Practically, the way it plays out is that the Dayton Rule prohibits UCLA say from playing basketball in D1 and wrestling in D3. I don’t know but assume that the PAC 10 rules prohibit UCLA from having a nominally D1 wrestling program that does not fund scholarships either fully or at a particular level.
There was an old exception for four D3 schools playing hockey in D1. When the NCAA realigned the schools into D1/D2/D3 those 4 schools continued to play in D1 just for hockey (and Hopkins for lax?). Now there is a general rule that a D3 school can ‘play up’ in one men’s and one woman’s sport.
To be in D1, a school has to compete in at least 14 sports, D2 in at least 10, and there are rules about number of women’s, men’s, team sports, seasons, number of games against other D1/D2 teams, etc. Some schools just can’t support that many teams so must stay in D3 or D2. If a D1 school doesn’t want to sponsor a sport, there can be a club team for that sport but not a D2 or D3 (can’t ‘play down’ a division; a few do in women’s hockey, but then they can’t compete for the championship). Texas, an enormous school, only supports 20 teams so you can see how difficult it would be for a small school to support 14 sports.
I don’t blame the men’s rowing powers for not wanting to join the NCAA. Too many rules.
@bluewater2015
You are correct!
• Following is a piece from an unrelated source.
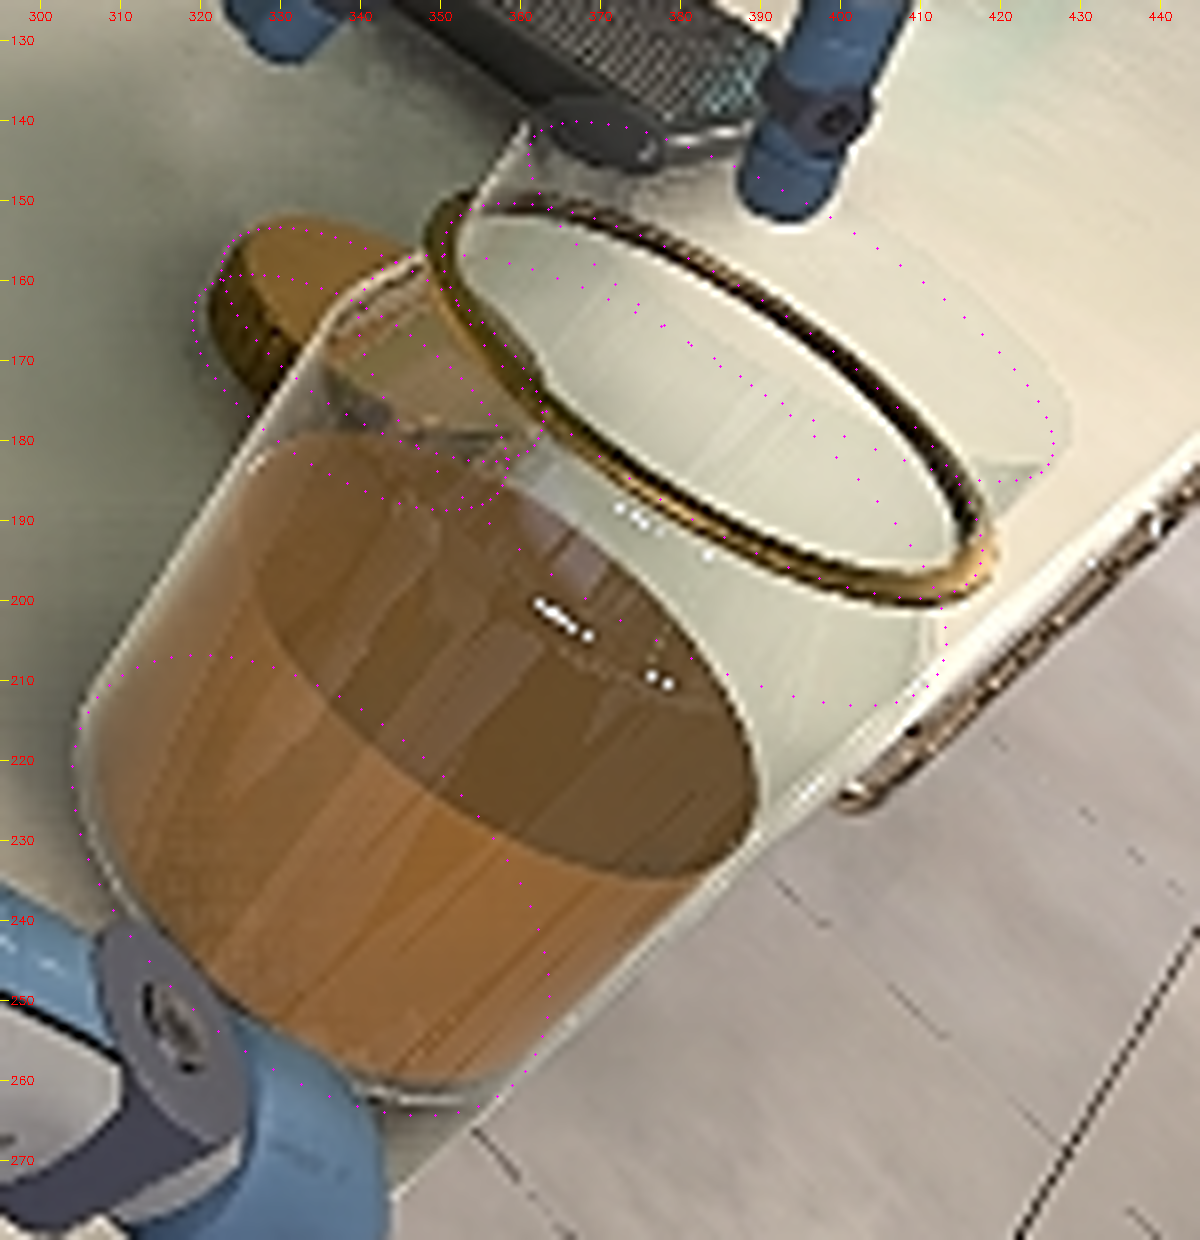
I believe 1846. A long and, as demonstrated by the last Yale-Harvard showdown, hotly contested rivalry.
I’d still say as far as scholarships go, rowing is a better collegiate sport for women. There have been tremendous gains made there. Just look at our Rio Ladies who took Gold!
Oh yes, and that’s true for a lot of sports - more scholarships for women to counterbalance football for Title IX. Also I believe a factor in the declining number of college wrestling programs.
Beyond that, one thing that’s interesting to me about women’s rowing is that I’ve seen some women get admissions preference and/or scholarships with little high school experience in the sport . . . it seems like the demand for tall, strong and athletic women who aren’t already tracked into basketball, volleyball etc. may exceed the supply.
Over thirty years ago I received a letter in April of my senior year of high school from the Harvard crew team coach. The letter stated that although I had no rowing expreience, the coach noted that I was 6’3" and had participated in other high school sports, and he thought I should give the Harvard crew team a shot.
The only problem? Earlier, in March, I’d received a letter from Harvard Admissions informing me that I’d been rejected. The letter from the crew coach added a bit of insult to injury.